Wednesday, October 31, 2012

Stuff.... Friends, who are they? Are you changing?

If you met anyone you call a friend for the first time today, would you still say we are friends? Friendships roll like the tide. High times and low times the best stay strong, like a well built pier. Some on the other fade or slowly fall apart. Generally brought on by one or the other changing in some way. My disease has cost me many material things but it has shown me what true friends are and what they do. My father once told me friends to a man cause trouble, stay away be a loner. I did this mainly my entire life. As I grew older, got married my views changed and my relationship with dear old dad bottomed out. However, I started seeing people (both sexes) in friendly terms. When I really bring you into my family and friend become like family  I hold you to a higher standard. For many folks in my inner circle it has worked fine. Some just cannot handle it. Do I love to hard? I love my friends, I love my family, I love with it all. In 9 out of 10 times I will do anything I can to help a friend. The 1 time will be the time my family is in great need. 

Yesterday I lost someone I considered to be a great if not best friend.
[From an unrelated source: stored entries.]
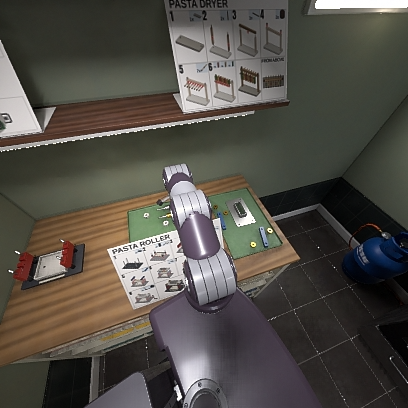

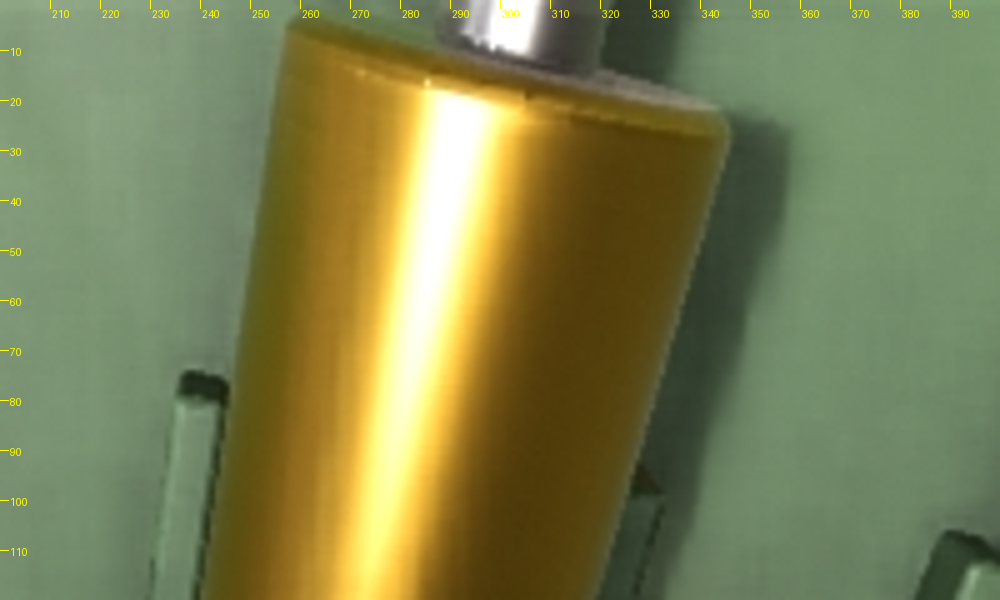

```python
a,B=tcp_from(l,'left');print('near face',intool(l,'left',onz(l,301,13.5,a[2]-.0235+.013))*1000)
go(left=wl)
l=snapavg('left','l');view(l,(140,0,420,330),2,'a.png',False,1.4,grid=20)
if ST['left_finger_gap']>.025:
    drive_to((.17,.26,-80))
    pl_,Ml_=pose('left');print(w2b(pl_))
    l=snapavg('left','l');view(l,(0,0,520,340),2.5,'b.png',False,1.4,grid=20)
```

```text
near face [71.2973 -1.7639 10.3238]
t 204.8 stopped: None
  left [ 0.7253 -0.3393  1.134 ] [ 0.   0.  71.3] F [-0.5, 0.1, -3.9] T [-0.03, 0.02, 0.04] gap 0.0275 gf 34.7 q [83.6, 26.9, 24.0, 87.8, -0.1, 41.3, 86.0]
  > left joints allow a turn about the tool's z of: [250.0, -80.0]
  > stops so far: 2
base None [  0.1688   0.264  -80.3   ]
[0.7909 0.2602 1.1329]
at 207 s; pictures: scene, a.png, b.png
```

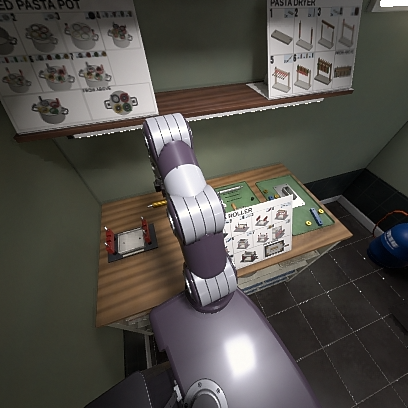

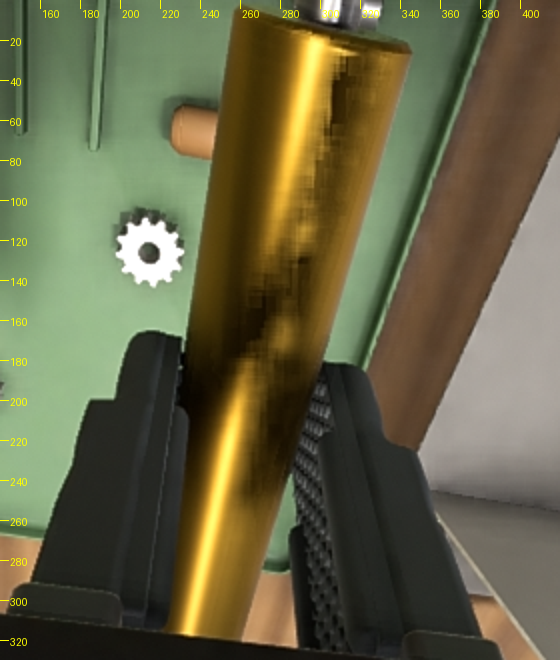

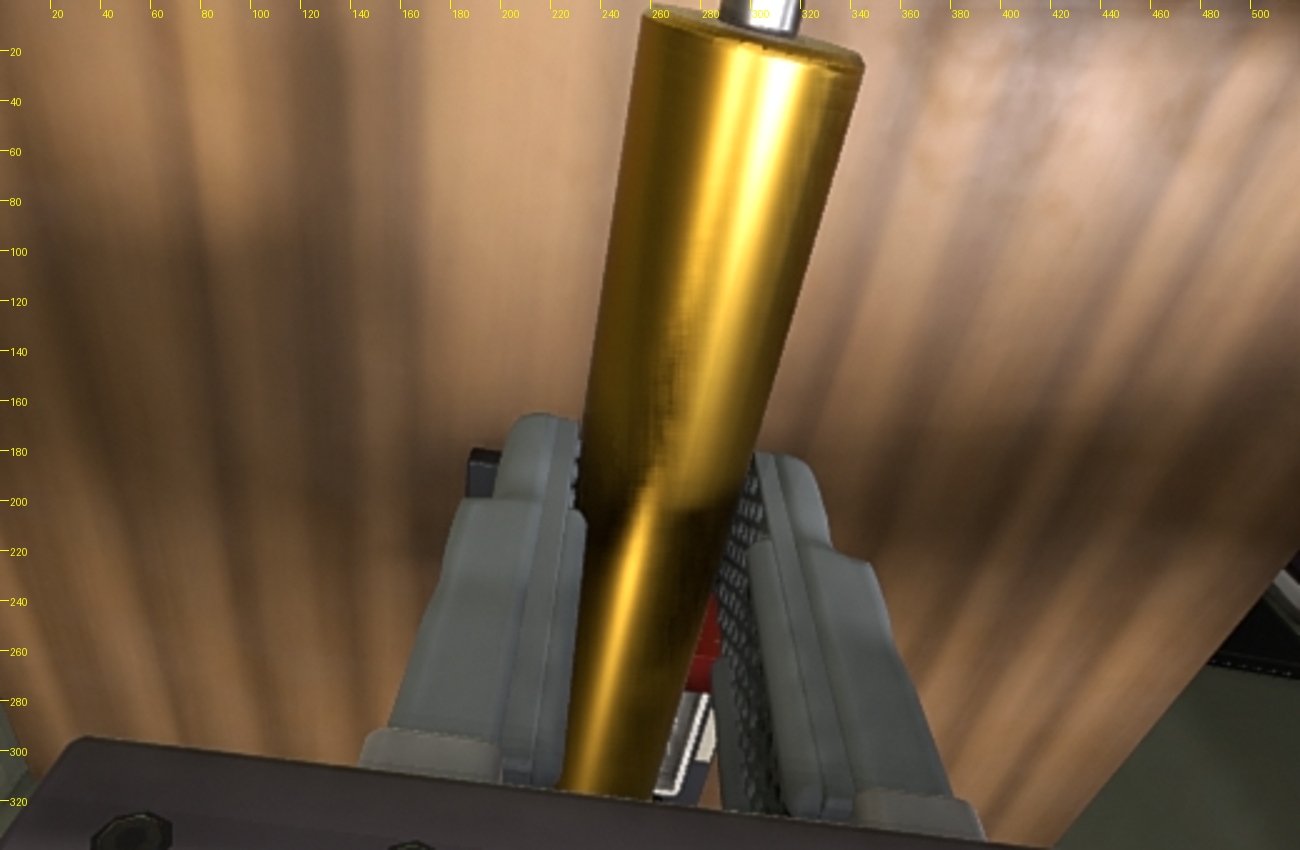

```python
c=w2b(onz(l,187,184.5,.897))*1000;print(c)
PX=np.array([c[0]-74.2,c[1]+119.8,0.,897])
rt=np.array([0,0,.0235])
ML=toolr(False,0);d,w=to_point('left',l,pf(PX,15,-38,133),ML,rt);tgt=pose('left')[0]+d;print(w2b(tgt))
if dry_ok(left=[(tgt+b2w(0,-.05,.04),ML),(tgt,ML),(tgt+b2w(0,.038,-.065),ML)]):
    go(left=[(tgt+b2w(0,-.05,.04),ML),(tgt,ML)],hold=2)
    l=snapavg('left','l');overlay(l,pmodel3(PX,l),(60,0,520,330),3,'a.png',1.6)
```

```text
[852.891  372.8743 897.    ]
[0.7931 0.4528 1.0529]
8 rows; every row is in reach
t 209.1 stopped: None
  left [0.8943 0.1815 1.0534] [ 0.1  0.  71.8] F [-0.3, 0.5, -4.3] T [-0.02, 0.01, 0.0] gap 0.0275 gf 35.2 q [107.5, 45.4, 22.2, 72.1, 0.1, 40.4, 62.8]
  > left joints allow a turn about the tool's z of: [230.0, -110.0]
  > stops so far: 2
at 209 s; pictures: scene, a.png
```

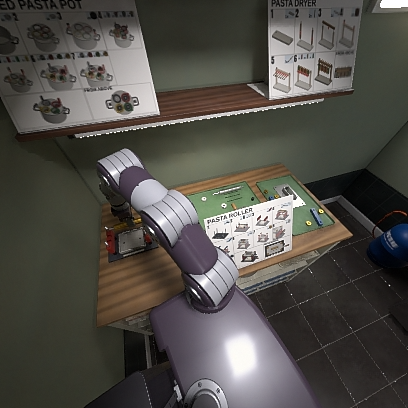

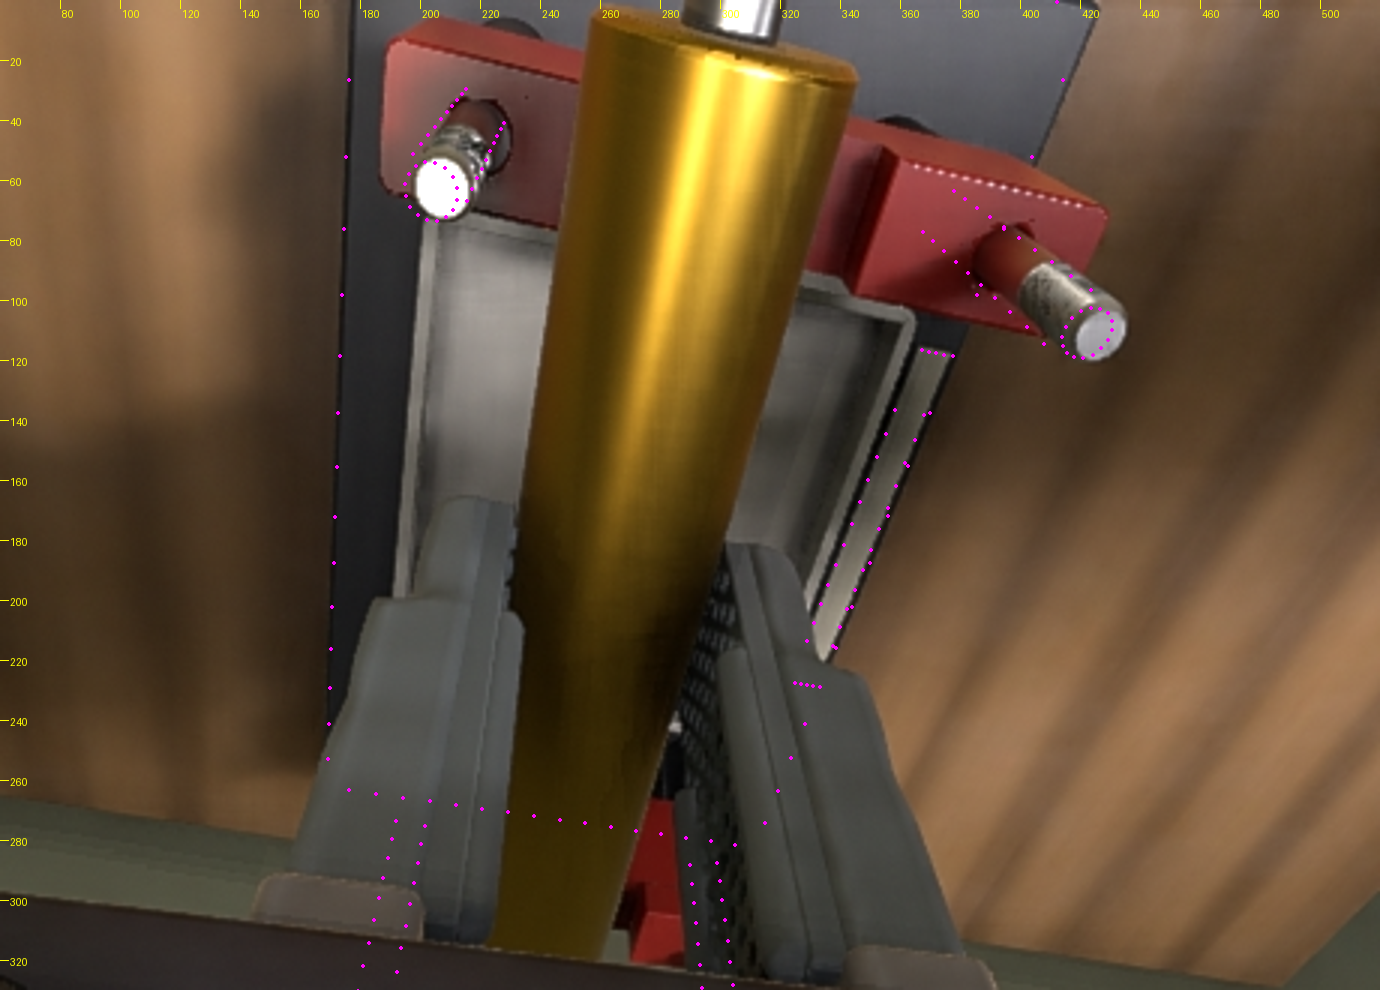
I guess my standards were to great. My fault? Maybe it was. Perhaps it was a bit of both. He is in deep and over extended. I understand and wanted to help but he did not want it. Fine. I needed something from him, he could not give the time. Even when I and my family thought I was on deaths door he was aloof. Time was ticking on the friendship. It ended, because of this blog. I started this for a few reason. To help others, express my thoughts, and to keep my friends up to date on me and my condition. I got very tired of texting and reciting the same version of me over and over. Now I write it, post the link, and it makes it easier for all.

The friend I lost, I do not think I would befriend him today if we just met. The pier broke. The tide washed away a lot this time. It was a fond time in my life but my life has changed and so has his. It happens and it's cool. It will hurt for a bit and then fade away like a beautiful sunset or a melting snow. The age/generation gap was wide, early 30's and early to mid 20's are 2 different times of life. I look around and that is the only person in my circle that I without a doubt would not approach in a friendship matter. I have changed as a man. People change and grow, I know I have. Have you?